The dugout was moved Sunday to Texas A&M. Preservation involves soaking the dugout in glycol solution. The glycol displaces the moisture in the wood and preserves the structure and prevents cracking. It will take 3-5 years to complete that process.
Ponville, when asked about working with Chitimacha, said, “Let me put it this way: You couldn’t have asked for a better working relationship with the tribe. I don’t think it could get any better.
“There was no doubt,” the canoe would be saved, he added.
***
It may be difficult to comprehend today that when Europeans arrived and later encountered the Chitimacha, they were considered the most significant and influential, as well as powerful, tribe from Texas to Florida. Conflict was inevitable, and a long war with the French that ended in 1718 led to near-annihilation. By the late 1800s, early 1900s there were very few left, but they persevered and today number well over a thousand.

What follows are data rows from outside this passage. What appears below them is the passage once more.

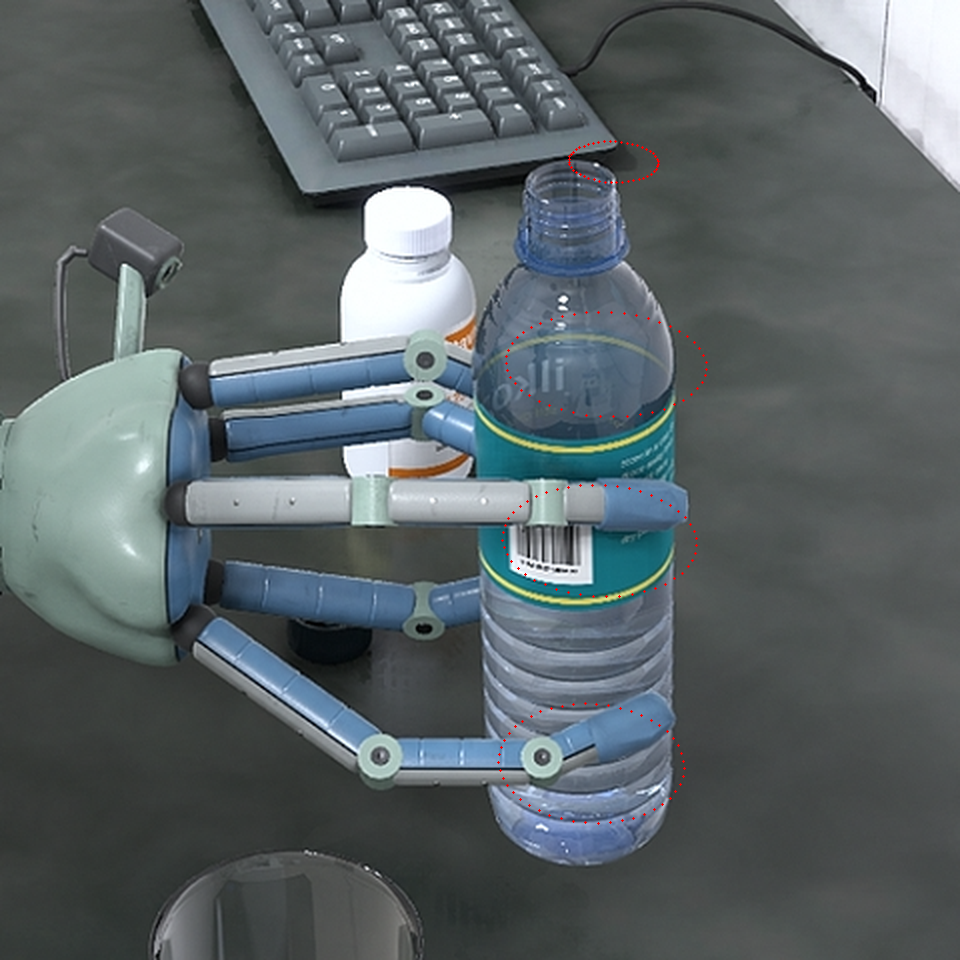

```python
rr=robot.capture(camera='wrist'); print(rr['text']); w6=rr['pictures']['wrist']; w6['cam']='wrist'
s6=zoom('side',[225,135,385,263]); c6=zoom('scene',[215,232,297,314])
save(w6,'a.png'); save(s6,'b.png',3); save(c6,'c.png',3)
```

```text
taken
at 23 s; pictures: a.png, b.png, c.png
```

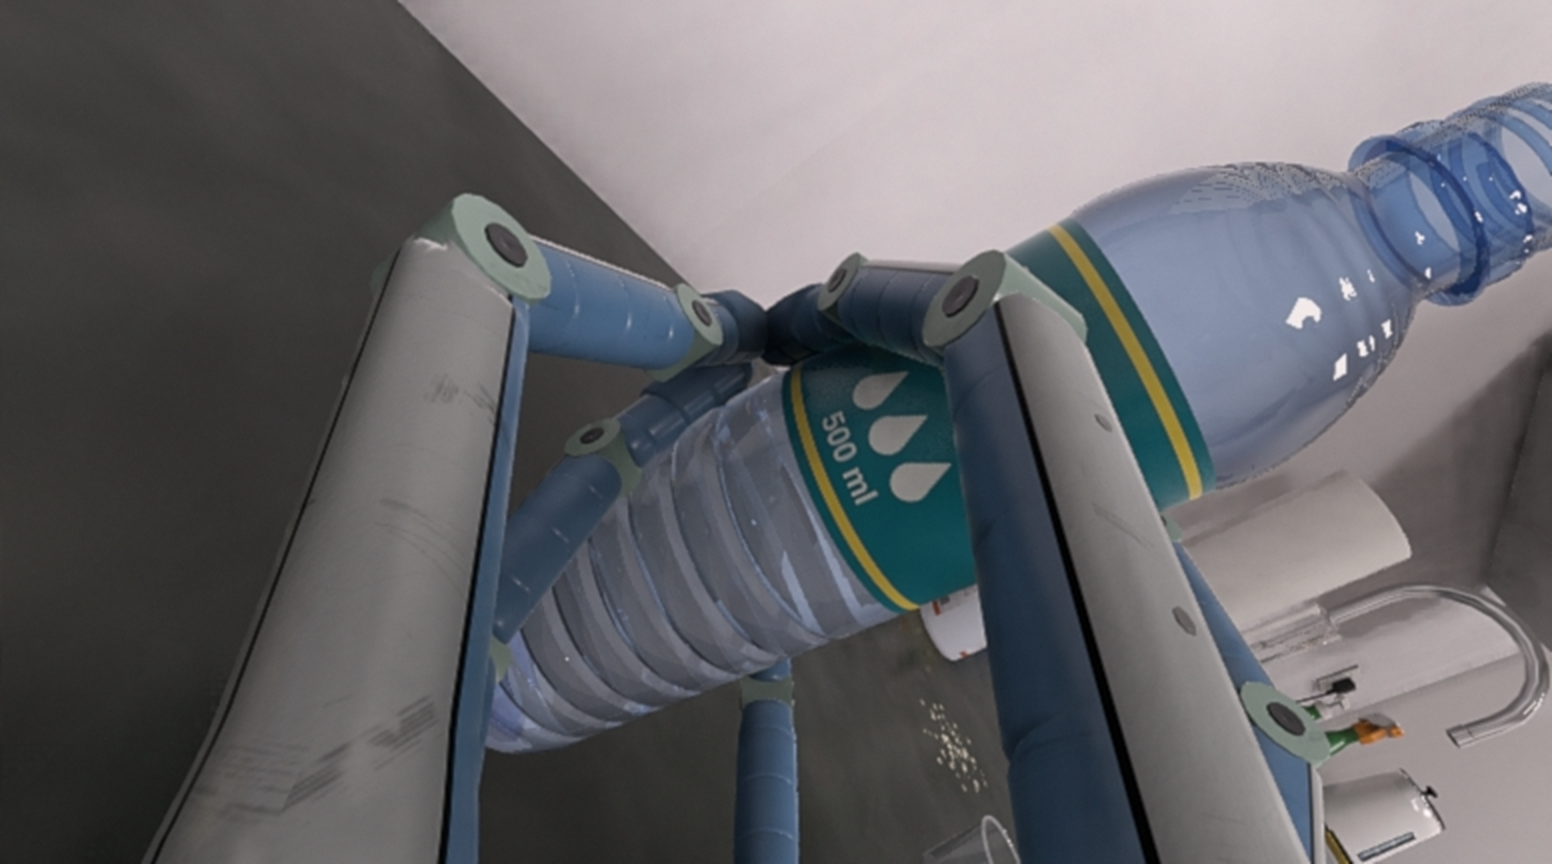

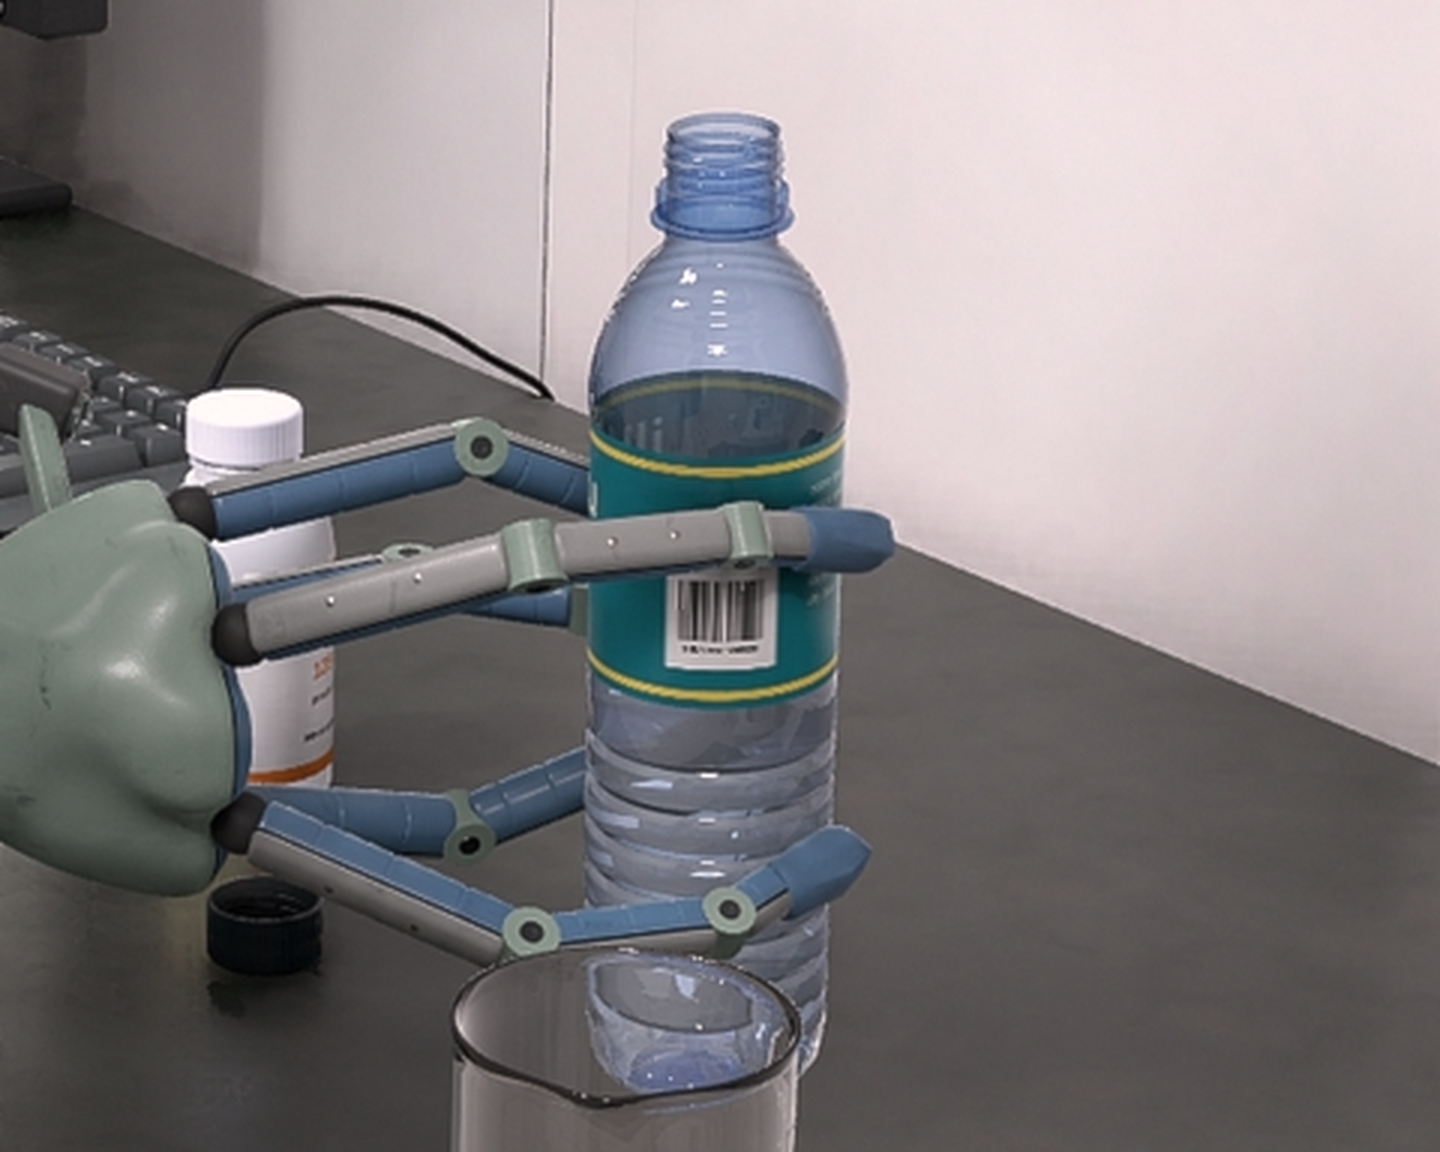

They are the only Louisiana tribe that still reside on a sliver of their ancestral lands and waters. “Chitimacha” is a Europeanized derivation of Siti imaxa, meaning “people of the many waters.” Upon that third of Louisiana they occupied pre-contact, most of it was water, and vessels such as the one Ponville discovered were abundant.
Scientists have various estimations of how long these people have lived in the southern reaches of Louisiana. Artifacts and evidence provide some indications, but if you ask most Chitimacha, they will likely say, “We have always been here.”
Perhaps new discoveries await, in the ground, beneath the waters, that will one day show they were right all long.